Zwei Polizeiveteranen zeigen sich im Innenausschuss des Berliner Abgeordnetenhauses am Montag wenig begeistert vom neuen Versammlungsgesetz.

Berliner Polizei bei einer Demo gegen Corona-Auflagen am 25. Oktober Foto: dpa

Berlin taz | Bei einer Anhörung hat der Innenausschuss des Abgeordnetenhauses am Montag über das geplante neue Versammlungsgesetz beraten. Alle Fraktionen hatten Gelegenheit, Sachverständige zu der Sitzung zu laden.

Der Gesetzentwurf der rot-rot-grünen Regierungskoalition trägt den anspruchsvollen Titel „Versammlungsfreiheitsgesetz“. Vorgesehen sind unter anderem Lockerungen beim Vermummungsverbot. Gegendemonstrationen in Hör- und Sichtweite sollen künftig ermöglicht werden. Auch Versammlungen auf öffentlich zugänglichem Privatgelände wie dem Berliner Flughafen oder in Shoppingsmalls sind darin geregelt. Man werde nun über die Änderungsanträge abstimmen, sagte Sebastian Schlüsselburg (Linke) nach der Ausschusssitzung zur taz. Spätestens in der ersten Plenarsitzung des neuen Jahres wolle man das Gesetz im Abgeordnetenhaus beschließen.

Zwei als Sachverständige geladene ehemalige Polizisten übten an dem Gesetzesvorhaben am Montag grundsätzliche Kritik. Oliver Tölle, früher Justitiar im Polizeipräsidium, sprach von verquasten Regelungen, die für die Polizei nicht dazu geeignet seien, überraschende Veränderungen vor Ort aufzufangen. „Das muss man sich gut überlegen bei diesem Hexenkessel in Berlin“ sagte Tölle. Die SPD hatte ihn für die Anhörung vorgeschlagen.

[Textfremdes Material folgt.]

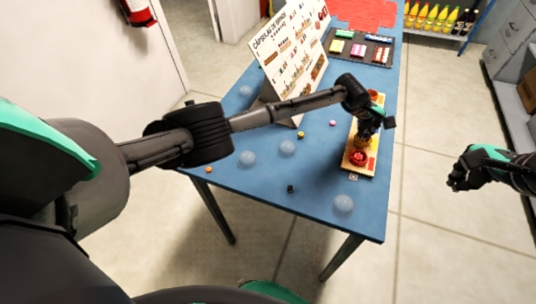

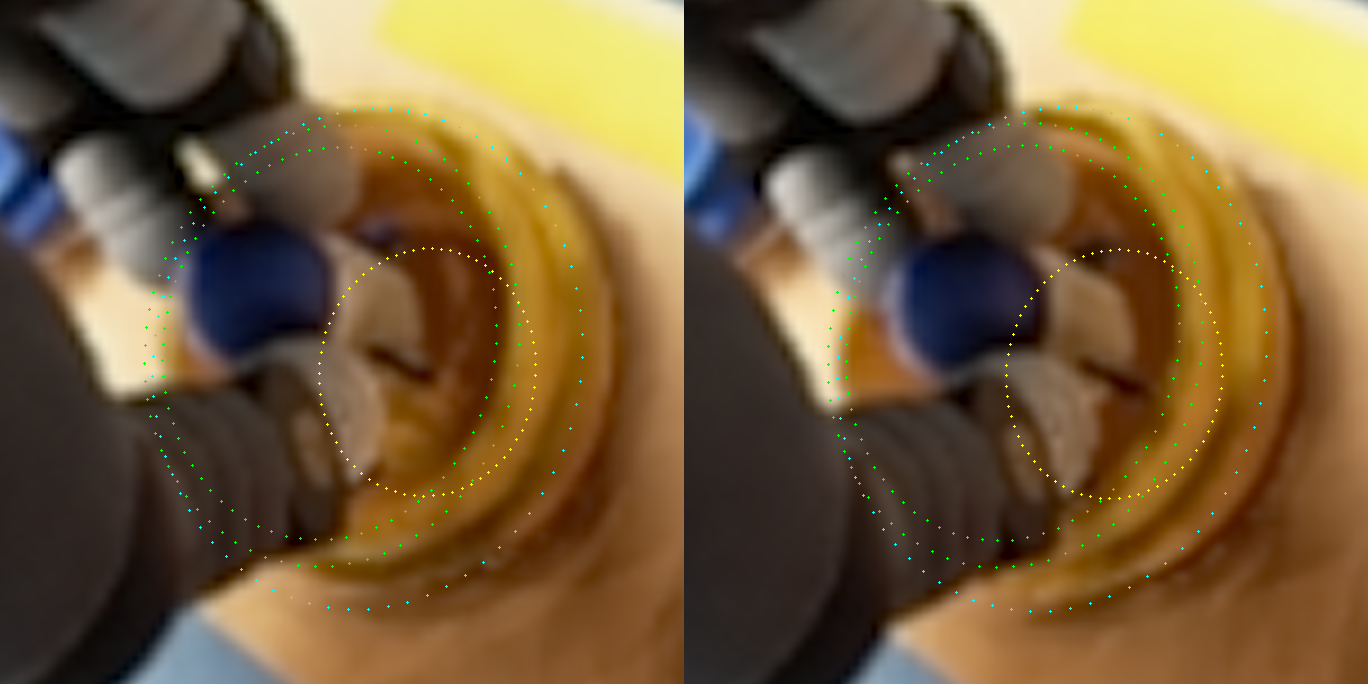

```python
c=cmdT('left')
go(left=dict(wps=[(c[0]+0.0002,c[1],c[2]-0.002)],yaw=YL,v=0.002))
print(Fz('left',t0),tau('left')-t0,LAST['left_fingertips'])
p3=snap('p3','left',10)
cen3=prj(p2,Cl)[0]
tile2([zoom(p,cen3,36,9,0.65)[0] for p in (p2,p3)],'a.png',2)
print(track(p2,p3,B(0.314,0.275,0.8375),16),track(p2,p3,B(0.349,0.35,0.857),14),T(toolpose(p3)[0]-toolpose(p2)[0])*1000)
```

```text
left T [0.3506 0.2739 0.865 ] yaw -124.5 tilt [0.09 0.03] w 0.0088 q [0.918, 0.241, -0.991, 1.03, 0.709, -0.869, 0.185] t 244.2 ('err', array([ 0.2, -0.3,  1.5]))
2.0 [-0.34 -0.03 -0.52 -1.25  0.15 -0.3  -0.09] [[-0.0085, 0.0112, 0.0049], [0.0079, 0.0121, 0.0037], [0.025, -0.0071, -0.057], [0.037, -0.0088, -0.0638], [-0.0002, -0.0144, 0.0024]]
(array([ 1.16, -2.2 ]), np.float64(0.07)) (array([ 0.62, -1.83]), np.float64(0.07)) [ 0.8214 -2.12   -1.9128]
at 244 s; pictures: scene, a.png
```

In das gleiche Horn blies auch Michael Knape, früher Leiter der Polizeidirektion 6. „Dieses Gesetz ist überflüssig wie ein Kropf“, sagte Knape, der seit geraumer Zeit im Ruhestand ist und an der Hochschule für Recht und Verwaltung Studierenden Rechtskenntnisse beibringt. Im Abgeordnetenhaus ist er Mitarbeiter der FDP-Fraktion. Die hatte ihn als Sachverständigen geladen. Das Gesetz habe viel zu viele unbestimmte Rechtsbegriffe, sagte Knape. Für schnelle Anwendung auf der Straße sei es zu kompliziert. Ganz Seminarreihen müsste die Polizeipräsidentin organisieren, um es den Mitarbeitern der Polizei zu vermitteln. Überhaupt, so Knape, frage er sich, warum Berlin das Gesetz brauche. Vielmehr müsse es einheitliches bundesweites Gesetz geben.

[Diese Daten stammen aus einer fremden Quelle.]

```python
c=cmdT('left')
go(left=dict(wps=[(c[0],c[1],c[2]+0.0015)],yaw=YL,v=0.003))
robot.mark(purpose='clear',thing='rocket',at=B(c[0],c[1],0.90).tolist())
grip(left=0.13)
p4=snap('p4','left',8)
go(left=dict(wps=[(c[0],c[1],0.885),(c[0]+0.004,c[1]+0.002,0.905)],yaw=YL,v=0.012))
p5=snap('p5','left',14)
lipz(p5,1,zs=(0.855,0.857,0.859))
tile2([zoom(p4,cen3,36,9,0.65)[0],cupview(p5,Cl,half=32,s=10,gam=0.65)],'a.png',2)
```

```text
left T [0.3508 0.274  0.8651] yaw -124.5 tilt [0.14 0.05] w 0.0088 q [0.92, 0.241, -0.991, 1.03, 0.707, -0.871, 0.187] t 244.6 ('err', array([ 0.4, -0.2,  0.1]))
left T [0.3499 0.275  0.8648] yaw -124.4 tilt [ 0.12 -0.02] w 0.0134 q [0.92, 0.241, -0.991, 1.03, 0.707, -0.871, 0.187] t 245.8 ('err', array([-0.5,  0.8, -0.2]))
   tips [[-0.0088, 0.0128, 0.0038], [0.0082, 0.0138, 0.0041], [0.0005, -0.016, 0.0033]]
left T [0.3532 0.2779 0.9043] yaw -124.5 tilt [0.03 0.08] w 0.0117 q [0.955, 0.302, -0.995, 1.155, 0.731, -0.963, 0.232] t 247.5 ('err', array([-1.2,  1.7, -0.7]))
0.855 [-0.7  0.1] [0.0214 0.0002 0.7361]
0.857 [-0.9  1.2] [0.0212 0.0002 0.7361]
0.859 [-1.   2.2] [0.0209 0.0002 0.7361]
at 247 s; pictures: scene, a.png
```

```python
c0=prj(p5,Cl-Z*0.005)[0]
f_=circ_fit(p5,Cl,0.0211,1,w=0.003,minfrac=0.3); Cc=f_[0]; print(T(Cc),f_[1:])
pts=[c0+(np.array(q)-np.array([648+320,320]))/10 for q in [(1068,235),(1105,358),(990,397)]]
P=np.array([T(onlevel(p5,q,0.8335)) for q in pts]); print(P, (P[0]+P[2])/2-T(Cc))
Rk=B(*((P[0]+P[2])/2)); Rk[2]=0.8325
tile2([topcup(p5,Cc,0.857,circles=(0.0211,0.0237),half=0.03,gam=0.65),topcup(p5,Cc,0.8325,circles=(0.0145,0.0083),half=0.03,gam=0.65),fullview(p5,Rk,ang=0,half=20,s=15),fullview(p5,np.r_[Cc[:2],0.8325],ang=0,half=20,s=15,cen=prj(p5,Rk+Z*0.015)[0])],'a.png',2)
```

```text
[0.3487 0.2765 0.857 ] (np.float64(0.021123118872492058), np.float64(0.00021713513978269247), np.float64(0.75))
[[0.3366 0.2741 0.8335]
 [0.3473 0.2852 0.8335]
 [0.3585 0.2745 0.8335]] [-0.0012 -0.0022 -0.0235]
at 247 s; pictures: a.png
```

Linken-Abgeordneter erschüttert

Berlin hat bisher kein eigenes Versammlungsgesetz, zur Anwendung kommt das Bundesversammlungsrecht. „Das ist aber nur verständlich, wenn man seit den 80er Jahren die Rechtsprechung des Bundesverfassungsgerichts verfolgt hat“, sagte Schlüsselburg. Von der Argumentation der beiden Polizisten zeigte sich der Linkenpolitiker erschüttert. Sie seien offenbar der Meinung, dass Versammlungsgesetz speziell Polizeirecht sei. Intention des neues Gesetzes sei genau das Gegenteil. Das Gesetz werde gemacht, um die Versammlungsfreiheit zu stärken und Demonstrationsteilnehmer möglichst wenig zu gängeln.

Grüne und Linke hatten unter anderem eine Vertreterin der Gesellschaft für Freiheitsrechte eingeladen. Benötigt werde ein Gesetz, das Protest auf der Straße niedrigschwellig ermögliche, sagte Vivian Kube.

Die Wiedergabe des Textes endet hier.